6. Create a Slash Command (optional)

  1. Go to Slash Commands in the sidebar.
  2. Click Create New Command.
  3. Fill in the command (e.g., /demo), a short description, and usage hint.
  4. Save. Slack will deliver slash-command payloads over the Socket Mode connection.

7. Add SlackBot to Your Project

In your mix.exs:

def deps do
  [
    {:slack_bot_ws, "~> 0.1.0"}
  ]
end

Run:

mix deps.get

8. Scaffold with Igniter (optional)

If you have Igniter in your project:

mix slack_bot_ws.install

This creates a bot module, config stub, and supervision wiring. Skip to step 11 if you use this.

9. Define Your Bot Module

Create lib/my_app/slack_bot.ex:

defmodule MyApp.SlackBot do
  use SlackBot, otp_app: :my_app

  # Respond to @mentions
  handle_event "app_mention", event, _ctx do
    MyApp.SlackBot.push({"chat.postMessage", %{
      "channel" => event["channel"],
      "text" => "Hi <@#{event["user"]}>! I heard you."
    }})
  end
end

The use SlackBot, otp_app: :my_app macro:

  • Injects the DSL (handle_event, slash, middleware)
  • Tells SlackBot to read configuration from :my_app application env

10. Configure Tokens

In config/config.exs:

config :my_app, MyApp.SlackBot,
  app_token: System.fetch_env!("SLACK_APP_TOKEN"),
  bot_token: System.fetch_env!("SLACK_BOT_TOKEN")

Or in config/runtime.exs if you prefer runtime configuration.

11. Supervise the Bot

In your application supervisor (lib/my_app/application.ex):

def start(_type, _args) do
  children = [
    MyApp.SlackBot
  ]

  Supervisor.start_link(children, strategy: :one_for_one, name: MyApp.Supervisor)
end

12. Run

Set your environment variables and start:

export SLACK_APP_TOKEN="xapp-..."
export SLACK_BOT_TOKEN="xoxb-..."
iex -S mix

Invite your bot to a channel (/invite @MyBot) and mention it.

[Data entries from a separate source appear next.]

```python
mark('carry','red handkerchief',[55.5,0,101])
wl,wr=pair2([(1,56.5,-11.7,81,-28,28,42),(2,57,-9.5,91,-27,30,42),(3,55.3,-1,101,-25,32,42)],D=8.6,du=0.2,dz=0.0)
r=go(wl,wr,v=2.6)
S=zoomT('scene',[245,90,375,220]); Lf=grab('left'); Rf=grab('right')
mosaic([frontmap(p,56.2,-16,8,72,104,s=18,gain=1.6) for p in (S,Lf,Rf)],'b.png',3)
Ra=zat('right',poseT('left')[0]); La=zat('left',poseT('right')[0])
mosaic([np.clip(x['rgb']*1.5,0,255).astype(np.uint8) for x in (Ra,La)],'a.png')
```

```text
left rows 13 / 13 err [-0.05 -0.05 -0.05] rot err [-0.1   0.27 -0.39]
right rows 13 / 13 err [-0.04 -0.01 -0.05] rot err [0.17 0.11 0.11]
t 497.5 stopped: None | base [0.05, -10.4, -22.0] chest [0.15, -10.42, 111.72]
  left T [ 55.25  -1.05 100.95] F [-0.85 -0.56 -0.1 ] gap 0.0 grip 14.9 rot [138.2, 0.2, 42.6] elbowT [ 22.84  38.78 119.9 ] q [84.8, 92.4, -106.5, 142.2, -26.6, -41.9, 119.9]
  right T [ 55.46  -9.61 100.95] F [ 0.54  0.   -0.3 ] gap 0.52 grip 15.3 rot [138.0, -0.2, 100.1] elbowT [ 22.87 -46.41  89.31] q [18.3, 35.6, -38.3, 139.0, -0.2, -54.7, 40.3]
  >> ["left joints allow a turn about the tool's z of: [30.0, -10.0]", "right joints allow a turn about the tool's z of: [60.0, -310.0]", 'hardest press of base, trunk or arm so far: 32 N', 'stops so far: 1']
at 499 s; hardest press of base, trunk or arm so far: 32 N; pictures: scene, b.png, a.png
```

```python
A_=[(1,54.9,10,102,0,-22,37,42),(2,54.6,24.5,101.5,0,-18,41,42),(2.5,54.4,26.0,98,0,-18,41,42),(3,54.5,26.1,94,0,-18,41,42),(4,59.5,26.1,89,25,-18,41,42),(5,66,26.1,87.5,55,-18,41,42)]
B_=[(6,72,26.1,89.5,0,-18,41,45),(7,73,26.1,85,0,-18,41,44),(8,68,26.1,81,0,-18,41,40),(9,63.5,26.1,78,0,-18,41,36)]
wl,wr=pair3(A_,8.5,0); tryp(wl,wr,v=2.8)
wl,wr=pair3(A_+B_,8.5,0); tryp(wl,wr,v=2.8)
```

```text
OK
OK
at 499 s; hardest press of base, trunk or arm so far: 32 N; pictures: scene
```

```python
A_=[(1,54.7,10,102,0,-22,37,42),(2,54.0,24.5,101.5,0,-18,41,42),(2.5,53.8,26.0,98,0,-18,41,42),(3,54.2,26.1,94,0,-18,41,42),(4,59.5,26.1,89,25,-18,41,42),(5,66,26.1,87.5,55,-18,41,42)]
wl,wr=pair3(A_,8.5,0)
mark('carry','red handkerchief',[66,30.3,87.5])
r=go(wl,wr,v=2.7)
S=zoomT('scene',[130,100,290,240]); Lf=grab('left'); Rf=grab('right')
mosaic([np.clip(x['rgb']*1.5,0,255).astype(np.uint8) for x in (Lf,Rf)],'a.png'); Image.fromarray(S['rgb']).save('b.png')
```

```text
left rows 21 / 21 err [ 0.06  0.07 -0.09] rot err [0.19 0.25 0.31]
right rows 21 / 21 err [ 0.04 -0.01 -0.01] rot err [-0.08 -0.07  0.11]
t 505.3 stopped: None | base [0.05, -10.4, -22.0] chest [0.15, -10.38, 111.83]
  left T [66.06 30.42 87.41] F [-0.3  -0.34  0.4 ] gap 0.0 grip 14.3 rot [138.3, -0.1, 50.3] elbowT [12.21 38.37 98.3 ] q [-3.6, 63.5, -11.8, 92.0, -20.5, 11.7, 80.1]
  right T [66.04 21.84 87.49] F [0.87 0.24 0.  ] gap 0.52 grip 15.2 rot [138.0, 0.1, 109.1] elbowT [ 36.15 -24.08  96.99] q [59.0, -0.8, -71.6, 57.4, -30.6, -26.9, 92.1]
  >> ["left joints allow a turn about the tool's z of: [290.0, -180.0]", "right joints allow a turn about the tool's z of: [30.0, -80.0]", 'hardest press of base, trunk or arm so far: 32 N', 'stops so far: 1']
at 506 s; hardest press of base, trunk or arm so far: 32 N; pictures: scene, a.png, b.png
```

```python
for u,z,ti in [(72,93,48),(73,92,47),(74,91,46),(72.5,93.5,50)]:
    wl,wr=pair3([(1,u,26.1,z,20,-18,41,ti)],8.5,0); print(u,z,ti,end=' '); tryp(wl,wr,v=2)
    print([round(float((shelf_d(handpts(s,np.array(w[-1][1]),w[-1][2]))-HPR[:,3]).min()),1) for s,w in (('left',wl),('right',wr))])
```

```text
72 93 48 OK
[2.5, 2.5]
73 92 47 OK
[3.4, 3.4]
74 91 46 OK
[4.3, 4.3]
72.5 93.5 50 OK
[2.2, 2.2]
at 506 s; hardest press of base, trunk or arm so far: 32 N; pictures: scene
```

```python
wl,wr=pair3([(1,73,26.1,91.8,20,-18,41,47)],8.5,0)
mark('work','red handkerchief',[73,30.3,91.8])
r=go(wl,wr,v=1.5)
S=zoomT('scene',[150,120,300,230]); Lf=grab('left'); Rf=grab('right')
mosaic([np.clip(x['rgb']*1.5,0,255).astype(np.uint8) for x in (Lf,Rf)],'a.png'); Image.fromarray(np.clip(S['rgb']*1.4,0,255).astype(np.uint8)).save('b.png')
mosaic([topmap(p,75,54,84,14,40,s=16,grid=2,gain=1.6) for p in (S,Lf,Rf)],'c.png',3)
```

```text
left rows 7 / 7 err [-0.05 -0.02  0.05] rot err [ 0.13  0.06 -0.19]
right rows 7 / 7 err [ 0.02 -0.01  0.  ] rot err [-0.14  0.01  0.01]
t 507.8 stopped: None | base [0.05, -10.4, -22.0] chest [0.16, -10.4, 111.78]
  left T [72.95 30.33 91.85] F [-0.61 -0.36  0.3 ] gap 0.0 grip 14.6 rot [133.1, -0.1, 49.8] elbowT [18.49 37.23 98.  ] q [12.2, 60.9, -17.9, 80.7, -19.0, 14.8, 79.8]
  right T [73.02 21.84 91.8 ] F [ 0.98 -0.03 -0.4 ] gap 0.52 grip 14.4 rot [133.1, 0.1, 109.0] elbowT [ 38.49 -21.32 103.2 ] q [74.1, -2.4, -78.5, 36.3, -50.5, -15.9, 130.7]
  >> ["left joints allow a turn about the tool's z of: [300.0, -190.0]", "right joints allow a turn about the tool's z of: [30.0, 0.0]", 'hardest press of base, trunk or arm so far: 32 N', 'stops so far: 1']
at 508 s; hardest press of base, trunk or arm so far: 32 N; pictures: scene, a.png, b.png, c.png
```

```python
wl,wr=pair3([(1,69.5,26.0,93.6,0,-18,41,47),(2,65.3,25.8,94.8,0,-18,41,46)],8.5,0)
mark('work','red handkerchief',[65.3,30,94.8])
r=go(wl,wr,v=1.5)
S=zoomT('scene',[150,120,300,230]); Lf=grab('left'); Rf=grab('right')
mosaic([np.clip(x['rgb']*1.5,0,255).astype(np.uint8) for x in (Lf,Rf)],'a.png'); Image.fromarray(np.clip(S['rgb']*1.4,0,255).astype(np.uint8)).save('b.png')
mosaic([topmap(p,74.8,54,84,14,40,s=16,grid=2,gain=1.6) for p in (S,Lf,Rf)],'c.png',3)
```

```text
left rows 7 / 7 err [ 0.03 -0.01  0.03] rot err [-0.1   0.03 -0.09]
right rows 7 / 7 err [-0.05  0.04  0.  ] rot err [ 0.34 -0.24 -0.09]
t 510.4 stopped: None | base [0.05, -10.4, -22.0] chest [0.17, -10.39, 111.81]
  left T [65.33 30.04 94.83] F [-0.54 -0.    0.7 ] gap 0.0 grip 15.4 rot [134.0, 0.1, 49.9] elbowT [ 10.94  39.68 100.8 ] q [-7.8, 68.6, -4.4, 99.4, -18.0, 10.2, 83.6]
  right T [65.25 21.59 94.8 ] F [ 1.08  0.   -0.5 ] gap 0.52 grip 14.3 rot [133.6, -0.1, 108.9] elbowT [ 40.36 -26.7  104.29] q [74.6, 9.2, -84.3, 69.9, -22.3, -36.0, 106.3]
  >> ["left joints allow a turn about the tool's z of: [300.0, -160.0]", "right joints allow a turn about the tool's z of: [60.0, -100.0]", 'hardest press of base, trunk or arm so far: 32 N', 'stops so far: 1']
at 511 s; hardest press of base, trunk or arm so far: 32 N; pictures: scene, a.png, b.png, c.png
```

You should see a reply.

Adding a Slash Command Handler

If you created a /demo command in step 6, add a handler:

defmodule MyApp.SlackBot do
  use SlackBot, otp_app: :my_app

  slash "/demo" do
    value :action

    handle payload, _ctx do
      action = payload["parsed"][:action] || "nothing"
      MyApp.SlackBot.push({"chat.postMessage", %{
        "channel" => payload["channel_id"],
        "text" => "You asked me to: #{action}"
      }})
    end
  end

  handle_event "app_mention", event, _ctx do
    MyApp.SlackBot.push({"chat.postMessage", %{
      "channel" => event["channel"],
      "text" => "Hi <@#{event["user"]}>!"
    }})
  end
end

Try /demo deploy in Slack. The handler receives %{action: "deploy"} in payload["parsed"].

What's Running Under the Hood

When your supervisor starts MyApp.SlackBot, SlackBot:

  1. Reads configuration from :my_app app env and validates tokens
  2. Starts an HTTP pool for Web API requests
  3. Starts the ETS-backed cache and event buffer
  4. Calls apps.connections.open to get a WebSocket URL
  5. Opens the Socket Mode connection
  6. Spawns supervised tasks for each incoming event

If the connection drops, SlackBot reconnects with exponential backoff. If Slack returns rate-limit headers, the rate limiter pauses outbound requests until the window passes.

Next Steps

The examples/basic_bot/ directory contains a full working bot demonstrating middleware, advanced grammars, and diagnostics replay.